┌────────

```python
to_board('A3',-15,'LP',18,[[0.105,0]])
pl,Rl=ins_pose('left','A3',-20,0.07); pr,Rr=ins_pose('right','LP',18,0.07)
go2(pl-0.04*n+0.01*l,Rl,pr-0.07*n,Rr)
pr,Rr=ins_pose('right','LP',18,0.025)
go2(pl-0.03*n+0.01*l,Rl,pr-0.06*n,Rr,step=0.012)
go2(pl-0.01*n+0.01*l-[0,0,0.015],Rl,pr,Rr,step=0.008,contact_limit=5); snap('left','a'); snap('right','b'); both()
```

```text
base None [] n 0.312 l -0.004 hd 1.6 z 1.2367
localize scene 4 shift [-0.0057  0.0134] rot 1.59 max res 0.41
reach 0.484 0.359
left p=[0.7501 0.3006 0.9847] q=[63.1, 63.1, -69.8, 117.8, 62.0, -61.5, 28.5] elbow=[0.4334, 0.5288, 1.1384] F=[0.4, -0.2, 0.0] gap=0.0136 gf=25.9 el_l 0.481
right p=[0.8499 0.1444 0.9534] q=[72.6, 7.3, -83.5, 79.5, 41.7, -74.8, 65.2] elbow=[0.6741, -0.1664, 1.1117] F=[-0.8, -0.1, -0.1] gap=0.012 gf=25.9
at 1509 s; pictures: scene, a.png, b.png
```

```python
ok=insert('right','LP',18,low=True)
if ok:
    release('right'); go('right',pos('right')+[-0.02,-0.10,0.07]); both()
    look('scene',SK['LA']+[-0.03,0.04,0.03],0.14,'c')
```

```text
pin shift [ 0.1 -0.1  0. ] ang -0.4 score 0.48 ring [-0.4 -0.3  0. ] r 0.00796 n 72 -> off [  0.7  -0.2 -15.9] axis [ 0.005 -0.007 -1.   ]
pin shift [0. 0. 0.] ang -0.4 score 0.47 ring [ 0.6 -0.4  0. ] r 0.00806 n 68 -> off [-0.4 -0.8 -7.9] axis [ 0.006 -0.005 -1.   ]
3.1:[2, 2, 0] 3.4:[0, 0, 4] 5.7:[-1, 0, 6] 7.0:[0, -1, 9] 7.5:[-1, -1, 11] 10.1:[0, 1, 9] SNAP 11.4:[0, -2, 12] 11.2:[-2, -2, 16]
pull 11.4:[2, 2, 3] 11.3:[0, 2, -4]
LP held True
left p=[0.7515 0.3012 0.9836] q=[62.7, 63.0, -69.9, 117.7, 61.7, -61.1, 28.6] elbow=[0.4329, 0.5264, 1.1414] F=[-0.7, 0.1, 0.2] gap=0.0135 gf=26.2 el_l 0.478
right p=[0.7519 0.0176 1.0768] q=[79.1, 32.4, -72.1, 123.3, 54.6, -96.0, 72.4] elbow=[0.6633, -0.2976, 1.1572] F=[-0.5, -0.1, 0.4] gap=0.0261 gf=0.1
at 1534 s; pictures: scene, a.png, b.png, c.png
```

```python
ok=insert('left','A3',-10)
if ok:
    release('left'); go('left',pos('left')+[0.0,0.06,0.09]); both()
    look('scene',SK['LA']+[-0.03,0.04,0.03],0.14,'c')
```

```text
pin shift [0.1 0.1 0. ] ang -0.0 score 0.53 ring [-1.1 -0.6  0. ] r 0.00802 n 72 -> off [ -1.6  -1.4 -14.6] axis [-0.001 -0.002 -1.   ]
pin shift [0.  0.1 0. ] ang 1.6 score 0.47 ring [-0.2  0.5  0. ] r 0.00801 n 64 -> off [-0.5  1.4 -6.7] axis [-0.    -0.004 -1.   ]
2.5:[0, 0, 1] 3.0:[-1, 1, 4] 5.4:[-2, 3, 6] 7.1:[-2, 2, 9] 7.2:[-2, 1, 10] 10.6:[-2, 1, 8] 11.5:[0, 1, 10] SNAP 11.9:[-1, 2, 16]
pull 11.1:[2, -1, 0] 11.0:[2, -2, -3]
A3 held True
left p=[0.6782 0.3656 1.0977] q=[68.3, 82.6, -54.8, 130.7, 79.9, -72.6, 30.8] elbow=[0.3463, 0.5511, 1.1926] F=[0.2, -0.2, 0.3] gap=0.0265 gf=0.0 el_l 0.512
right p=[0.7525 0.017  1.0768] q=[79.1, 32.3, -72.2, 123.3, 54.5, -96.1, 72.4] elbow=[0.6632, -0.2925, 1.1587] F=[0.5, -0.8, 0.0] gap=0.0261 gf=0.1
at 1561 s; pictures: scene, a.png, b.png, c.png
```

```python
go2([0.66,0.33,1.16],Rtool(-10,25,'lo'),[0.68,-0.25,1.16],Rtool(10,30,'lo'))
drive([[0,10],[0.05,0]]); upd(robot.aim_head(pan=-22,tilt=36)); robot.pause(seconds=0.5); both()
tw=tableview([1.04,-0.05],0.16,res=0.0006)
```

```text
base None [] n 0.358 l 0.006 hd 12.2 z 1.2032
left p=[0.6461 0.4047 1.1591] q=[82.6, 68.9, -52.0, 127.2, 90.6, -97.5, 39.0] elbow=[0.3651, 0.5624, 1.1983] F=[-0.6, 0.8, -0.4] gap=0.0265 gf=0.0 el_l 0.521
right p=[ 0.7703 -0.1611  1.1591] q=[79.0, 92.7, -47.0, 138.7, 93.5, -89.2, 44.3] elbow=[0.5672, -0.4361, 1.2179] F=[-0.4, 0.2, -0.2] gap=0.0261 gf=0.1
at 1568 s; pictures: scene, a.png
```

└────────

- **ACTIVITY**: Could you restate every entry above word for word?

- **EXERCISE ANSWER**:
```python
to_board('A3',-15,'LP',18,[[0.105,0]])
pl,Rl=ins_pose('left','A3',-20,0.07); pr,Rr=ins_pose('right','LP',18,0.07)
go2(pl-0.04*n+0.01*l,Rl,pr-0.07*n,Rr)
pr,Rr=ins_pose('right','LP',18,0.025)
go2(pl-0.03*n+0.01*l,Rl,pr-0.06*n,Rr,step=0.012)
go2(pl-0.01*n+0.01*l-[0,0,0.015],Rl,pr,Rr,step=0.008,contact_limit=5); snap('left','a'); snap('right','b'); both()
```

```text
base None [] n 0.312 l -0.004 hd 1.6 z 1.2367
localize scene 4 shift [-0.0057  0.0134] rot 1.59 max res 0.41
reach 0.484 0.359
left p=[0.7501 0.3006 0.9847] q=[63.1, 63.1, -69.8, 117.8, 62.0, -61.5, 28.5] elbow=[0.4334, 0.5288, 1.1384] F=[0.4, -0.2, 0.0] gap=0.0136 gf=25.9 el_l 0.481
right p=[0.8499 0.1444 0.9534] q=[72.6, 7.3, -83.5, 79.5, 41.7, -74.8, 65.2] elbow=[0.6741, -0.1664, 1.1117] F=[-0.8, -0.1, -0.1] gap=0.012 gf=25.9
at 1509 s; pictures: scene, a.png, b.png
```

```python
ok=insert('right','LP',18,low=True)
if ok:
    release('right'); go('right',pos('right')+[-0.02,-0.10,0.07]); both()
    look('scene',SK['LA']+[-0.03,0.04,0.03],0.14,'c')
```

```text
pin shift [ 0.1 -0.1  0. ] ang -0.4 score 0.48 ring [-0.4 -0.3  0. ] r 0.00796 n 72 -> off [  0.7  -0.2 -15.9] axis [ 0.005 -0.007 -1.   ]
pin shift [0. 0. 0.] ang -0.4 score 0.47 ring [ 0.6 -0.4  0. ] r 0.00806 n 68 -> off [-0.4 -0.8 -7.9] axis [ 0.006 -0.005 -1.   ]
3.1:[2, 2, 0] 3.4:[0, 0, 4] 5.7:[-1, 0, 6] 7.0:[0, -1, 9] 7.5:[-1, -1, 11] 10.1:[0, 1, 9] SNAP 11.4:[0, -2, 12] 11.2:[-2, -2, 16]
pull 11.4:[2, 2, 3] 11.3:[0, 2, -4]
LP held True
left p=[0.7515 0.3012 0.9836] q=[62.7, 63.0, -69.9, 117.7, 61.7, -61.1, 28.6] elbow=[0.4329, 0.5264, 1.1414] F=[-0.7, 0.1, 0.2] gap=0.0135 gf=26.2 el_l 0.478
right p=[0.7519 0.0176 1.0768] q=[79.1, 32.4, -72.1, 123.3, 54.6, -96.0, 72.4] elbow=[0.6633, -0.2976, 1.1572] F=[-0.5, -0.1, 0.4] gap=0.0261 gf=0.1
at 1534 s; pictures: scene, a.png, b.png, c.png
```

```python
ok=insert('left','A3',-10)
if ok:
    release('left'); go('left',pos('left')+[0.0,0.06,0.09]); both()
    look('scene',SK['LA']+[-0.03,0.04,0.03],0.14,'c')
```

```text
pin shift [0.1 0.1 0. ] ang -0.0 score 0.53 ring [-1.1 -0.6  0. ] r 0.00802 n 72 -> off [ -1.6  -1.4 -14.6] axis [-0.001 -0.002 -1.   ]
pin shift [0.  0.1 0. ] ang 1.6 score 0.47 ring [-0.2  0.5  0. ] r 0.00801 n 64 -> off [-0.5  1.4 -6.7] axis [-0.    -0.004 -1.   ]
2.5:[0, 0, 1] 3.0:[-1, 1, 4] 5.4:[-2, 3, 6] 7.1:[-2, 2, 9] 7.2:[-2, 1, 10] 10.6:[-2, 1, 8] 11.5:[0, 1, 10] SNAP 11.9:[-1, 2, 16]
pull 11.1:[2, -1, 0] 11.0:[2, -2, -3]
A3 held True
left p=[0.6782 0.3656 1.0977] q=[68.3, 82.6, -54.8, 130.7, 79.9, -72.6, 30.8] elbow=[0.3463, 0.5511, 1.1926] F=[0.2, -0.2, 0.3] gap=0.0265 gf=0.0 el_l 0.512
right p=[0.7525 0.017  1.0768] q=[79.1, 32.3, -72.2, 123.3, 54.5, -96.1, 72.4] elbow=[0.6632, -0.2925, 1.1587] F=[0.5, -0.8, 0.0] gap=0.0261 gf=0.1
at 1561 s; pictures: scene, a.png, b.png, c.png
```

```python
go2([0.66,0.33,1.16],Rtool(-10,25,'lo'),[0.68,-0.25,1.16],Rtool(10,30,'lo'))
drive([[0,10],[0.05,0]]); upd(robot.aim_head(pan=-22,tilt=36)); robot.pause(seconds=0.5); both()
tw=tableview([1.04,-0.05],0.16,res=0.0006)
```

```text
base None [] n 0.358 l 0.006 hd 12.2 z 1.2032
left p=[0.6461 0.4047 1.1591] q=[82.6, 68.9, -52.0, 127.2, 90.6, -97.5, 39.0] elbow=[0.3651, 0.5624, 1.1983] F=[-0.6, 0.8, -0.4] gap=0.0265 gf=0.0 el_l 0.521
right p=[ 0.7703 -0.1611  1.1591] q=[79.0, 92.7, -47.0, 138.7, 93.5, -89.2, 44.3] elbow=[0.5672, -0.4361, 1.2179] F=[-0.4, 0.2, -0.2] gap=0.0261 gf=0.1
at 1568 s; pictures: scene, a.png
```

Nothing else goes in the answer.